Foods To Help Symptoms of Menopause
With many women experiencing hot flushes, weight gain and plummeting energy levels, it’s safe to say that the menopause is an inevitable buzzkill. But don’t lose hope just yet; good health starts in the kitchen and making informed decisions about your diet could help to ease some of your symptoms. From what to eat to the foods to avoid, here’s our guide to menopause and diet.
Healthy eating tips
1. Cut down on sugar
You’ve probably heard it before, but now is as good a time as any to start cutting back on those sweet treats. We know it’s not always easy to resist a slice of cake, but making a conscious effort to reduce your intake of sugar can decrease your risk of obesity, not to mention the health benefits of cutting the risk of heart disease and diabetes.
2. Limit your meat intake and eat more oily fish
Aside from the physical symptoms, the menopause can also affect our general health too, including triggering high cholesterol levels. It’s wise to limit your intake of red meat due to how rich it is in saturated fat.

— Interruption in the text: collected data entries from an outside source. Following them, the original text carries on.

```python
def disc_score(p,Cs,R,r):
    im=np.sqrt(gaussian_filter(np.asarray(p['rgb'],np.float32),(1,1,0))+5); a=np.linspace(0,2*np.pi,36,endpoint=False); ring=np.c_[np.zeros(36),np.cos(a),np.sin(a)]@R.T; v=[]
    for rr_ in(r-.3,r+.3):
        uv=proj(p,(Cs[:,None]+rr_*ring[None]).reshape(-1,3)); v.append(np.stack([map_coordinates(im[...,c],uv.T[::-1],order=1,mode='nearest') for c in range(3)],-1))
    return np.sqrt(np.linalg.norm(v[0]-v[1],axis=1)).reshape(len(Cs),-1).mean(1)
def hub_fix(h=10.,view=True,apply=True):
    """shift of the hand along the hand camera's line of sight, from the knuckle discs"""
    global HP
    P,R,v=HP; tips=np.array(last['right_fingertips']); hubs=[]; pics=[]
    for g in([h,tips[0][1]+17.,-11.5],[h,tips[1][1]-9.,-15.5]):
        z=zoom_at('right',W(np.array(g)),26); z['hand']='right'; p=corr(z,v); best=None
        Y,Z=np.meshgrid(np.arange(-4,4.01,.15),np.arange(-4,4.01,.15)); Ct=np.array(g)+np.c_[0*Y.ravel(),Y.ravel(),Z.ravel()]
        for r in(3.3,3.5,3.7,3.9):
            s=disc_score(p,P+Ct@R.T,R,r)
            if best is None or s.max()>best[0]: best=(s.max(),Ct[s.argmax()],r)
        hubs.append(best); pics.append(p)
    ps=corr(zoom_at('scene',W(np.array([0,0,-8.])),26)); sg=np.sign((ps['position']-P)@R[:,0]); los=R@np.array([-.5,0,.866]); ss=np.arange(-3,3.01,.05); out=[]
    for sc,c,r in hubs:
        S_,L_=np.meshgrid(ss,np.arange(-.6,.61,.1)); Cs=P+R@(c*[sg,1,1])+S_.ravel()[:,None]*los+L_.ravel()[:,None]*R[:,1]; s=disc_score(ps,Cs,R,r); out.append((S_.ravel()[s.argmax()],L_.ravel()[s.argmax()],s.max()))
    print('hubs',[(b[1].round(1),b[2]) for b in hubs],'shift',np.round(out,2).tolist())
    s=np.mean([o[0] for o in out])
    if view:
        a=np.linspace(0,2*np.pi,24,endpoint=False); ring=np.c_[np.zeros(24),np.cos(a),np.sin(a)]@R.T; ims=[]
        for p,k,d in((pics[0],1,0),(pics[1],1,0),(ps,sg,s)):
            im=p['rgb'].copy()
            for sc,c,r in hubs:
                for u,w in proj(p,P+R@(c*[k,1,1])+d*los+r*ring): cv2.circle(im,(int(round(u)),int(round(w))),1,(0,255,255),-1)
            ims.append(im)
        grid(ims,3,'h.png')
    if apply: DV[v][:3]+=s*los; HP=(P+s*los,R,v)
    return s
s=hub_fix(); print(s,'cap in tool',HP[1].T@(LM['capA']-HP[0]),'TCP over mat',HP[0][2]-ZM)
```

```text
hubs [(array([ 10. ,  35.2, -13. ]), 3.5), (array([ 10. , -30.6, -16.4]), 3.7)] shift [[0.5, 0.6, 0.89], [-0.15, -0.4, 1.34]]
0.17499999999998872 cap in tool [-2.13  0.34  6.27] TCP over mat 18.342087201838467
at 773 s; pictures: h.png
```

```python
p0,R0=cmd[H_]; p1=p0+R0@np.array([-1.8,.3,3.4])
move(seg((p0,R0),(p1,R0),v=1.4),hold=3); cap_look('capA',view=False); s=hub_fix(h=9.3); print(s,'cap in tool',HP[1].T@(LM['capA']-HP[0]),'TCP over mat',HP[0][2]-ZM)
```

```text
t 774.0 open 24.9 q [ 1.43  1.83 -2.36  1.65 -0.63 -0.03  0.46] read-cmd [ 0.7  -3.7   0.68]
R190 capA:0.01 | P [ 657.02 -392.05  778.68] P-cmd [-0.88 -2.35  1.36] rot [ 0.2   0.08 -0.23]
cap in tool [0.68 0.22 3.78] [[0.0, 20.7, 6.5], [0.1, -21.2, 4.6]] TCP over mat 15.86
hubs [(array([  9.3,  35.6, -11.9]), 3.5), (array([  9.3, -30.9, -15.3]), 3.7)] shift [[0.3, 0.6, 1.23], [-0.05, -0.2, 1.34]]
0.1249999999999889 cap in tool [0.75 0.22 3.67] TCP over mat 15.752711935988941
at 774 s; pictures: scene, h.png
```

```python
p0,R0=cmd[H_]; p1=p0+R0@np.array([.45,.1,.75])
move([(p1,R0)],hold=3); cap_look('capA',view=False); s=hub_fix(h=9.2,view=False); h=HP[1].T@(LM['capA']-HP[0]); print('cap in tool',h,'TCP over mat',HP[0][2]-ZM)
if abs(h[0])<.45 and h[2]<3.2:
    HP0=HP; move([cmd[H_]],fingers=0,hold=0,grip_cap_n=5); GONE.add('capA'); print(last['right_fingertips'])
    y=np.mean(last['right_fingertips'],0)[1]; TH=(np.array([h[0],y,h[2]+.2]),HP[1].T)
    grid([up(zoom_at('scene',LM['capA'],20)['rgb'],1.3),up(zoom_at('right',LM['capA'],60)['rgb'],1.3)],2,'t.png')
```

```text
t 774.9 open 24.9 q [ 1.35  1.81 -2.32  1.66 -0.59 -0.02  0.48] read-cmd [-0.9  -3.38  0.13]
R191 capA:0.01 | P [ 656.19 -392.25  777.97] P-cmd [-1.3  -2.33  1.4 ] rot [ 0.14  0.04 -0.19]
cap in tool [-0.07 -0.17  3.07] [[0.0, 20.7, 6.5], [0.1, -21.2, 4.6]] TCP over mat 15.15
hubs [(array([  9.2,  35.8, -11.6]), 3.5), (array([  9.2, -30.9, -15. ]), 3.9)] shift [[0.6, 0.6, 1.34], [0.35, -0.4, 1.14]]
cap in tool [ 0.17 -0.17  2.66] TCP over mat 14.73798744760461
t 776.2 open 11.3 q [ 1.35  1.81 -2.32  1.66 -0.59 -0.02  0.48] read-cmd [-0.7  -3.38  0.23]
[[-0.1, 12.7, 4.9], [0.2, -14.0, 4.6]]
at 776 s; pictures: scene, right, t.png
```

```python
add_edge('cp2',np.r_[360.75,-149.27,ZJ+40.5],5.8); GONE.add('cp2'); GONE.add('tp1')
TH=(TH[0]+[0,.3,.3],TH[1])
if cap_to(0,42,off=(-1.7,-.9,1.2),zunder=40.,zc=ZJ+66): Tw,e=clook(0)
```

Instead, focus on a protein-rich diet from other sources and choose lean meats that are rich in vitamin B12. Turkey and chicken are two versatile options that contain mood-lifting tryptophan, which could help to regulate menopausal mood swings.
3. Reduce how much caffeine you have
Sleep problems can often be a plaguing symptom of the menopause but there are many ways you can get a good night’s rest. One way to tackle insomnia is to limit the amount of caffeine you take in during the day. When you do drink caffeine, drink it earlier in the day. Have your last cup of tea or coffee long before bed to lessen its effect on your sleep patterns.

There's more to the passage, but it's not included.